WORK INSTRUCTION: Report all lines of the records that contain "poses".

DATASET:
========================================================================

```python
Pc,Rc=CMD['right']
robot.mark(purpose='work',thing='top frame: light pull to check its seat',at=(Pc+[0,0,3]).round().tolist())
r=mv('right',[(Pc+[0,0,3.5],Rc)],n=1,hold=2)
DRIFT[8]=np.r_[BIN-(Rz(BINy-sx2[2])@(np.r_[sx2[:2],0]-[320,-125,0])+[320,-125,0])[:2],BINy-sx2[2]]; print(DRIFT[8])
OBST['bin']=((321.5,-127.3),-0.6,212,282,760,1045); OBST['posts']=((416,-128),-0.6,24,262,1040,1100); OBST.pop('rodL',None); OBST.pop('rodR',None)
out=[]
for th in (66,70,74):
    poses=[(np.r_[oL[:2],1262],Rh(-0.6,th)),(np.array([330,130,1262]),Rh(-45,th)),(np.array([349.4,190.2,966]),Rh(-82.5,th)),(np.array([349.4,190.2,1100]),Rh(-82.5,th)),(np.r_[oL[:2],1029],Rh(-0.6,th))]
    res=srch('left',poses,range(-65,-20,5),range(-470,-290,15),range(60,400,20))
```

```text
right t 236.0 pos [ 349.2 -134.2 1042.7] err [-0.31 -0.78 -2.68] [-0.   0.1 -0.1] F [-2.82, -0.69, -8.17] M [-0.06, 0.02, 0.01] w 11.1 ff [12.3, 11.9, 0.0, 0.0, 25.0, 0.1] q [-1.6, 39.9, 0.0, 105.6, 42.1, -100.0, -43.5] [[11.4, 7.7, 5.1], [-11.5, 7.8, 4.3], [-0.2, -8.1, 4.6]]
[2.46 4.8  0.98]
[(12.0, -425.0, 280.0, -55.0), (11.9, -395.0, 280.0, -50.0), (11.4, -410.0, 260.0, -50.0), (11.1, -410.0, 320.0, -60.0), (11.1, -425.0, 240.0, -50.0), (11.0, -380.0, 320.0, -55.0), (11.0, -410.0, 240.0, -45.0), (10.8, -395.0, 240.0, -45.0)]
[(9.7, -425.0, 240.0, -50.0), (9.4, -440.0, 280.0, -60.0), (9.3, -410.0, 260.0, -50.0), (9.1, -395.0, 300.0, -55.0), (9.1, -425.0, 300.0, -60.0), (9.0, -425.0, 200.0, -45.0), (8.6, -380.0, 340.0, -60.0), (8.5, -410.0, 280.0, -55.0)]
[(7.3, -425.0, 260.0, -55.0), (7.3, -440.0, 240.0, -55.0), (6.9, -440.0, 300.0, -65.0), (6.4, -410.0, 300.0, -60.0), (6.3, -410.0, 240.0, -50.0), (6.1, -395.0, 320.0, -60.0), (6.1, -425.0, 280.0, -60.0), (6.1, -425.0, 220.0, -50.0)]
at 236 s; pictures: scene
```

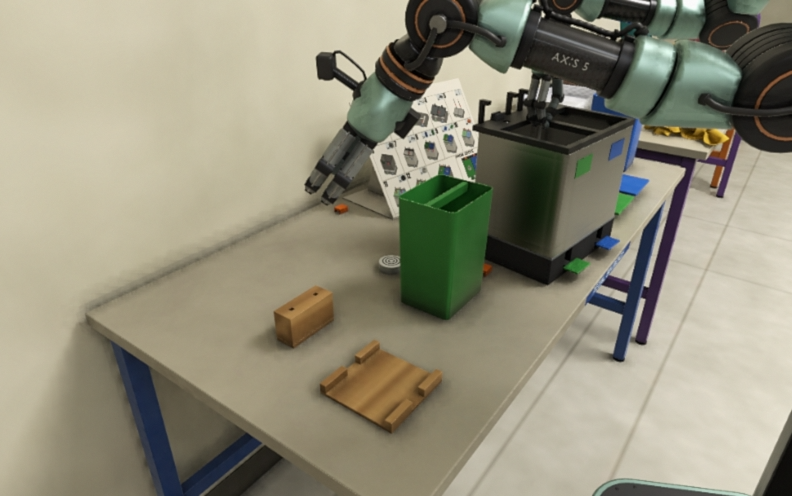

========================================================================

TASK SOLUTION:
    poses=[(np.r_[oL[:2],1262],Rh(-0.6,th)),(np.array([330,130,1262]),Rh(-45,th)),(np.array([349.4,190.2,966]),Rh(-82.5,th)),(np.array([349.4,190.2,1100]),Rh(-82.5,th)),(np.r_[oL[:2],1029],Rh(-0.6,th))]
    res=srch('left',poses,range(-65,-20,5),range(-470,-290,15),range(60,400,20))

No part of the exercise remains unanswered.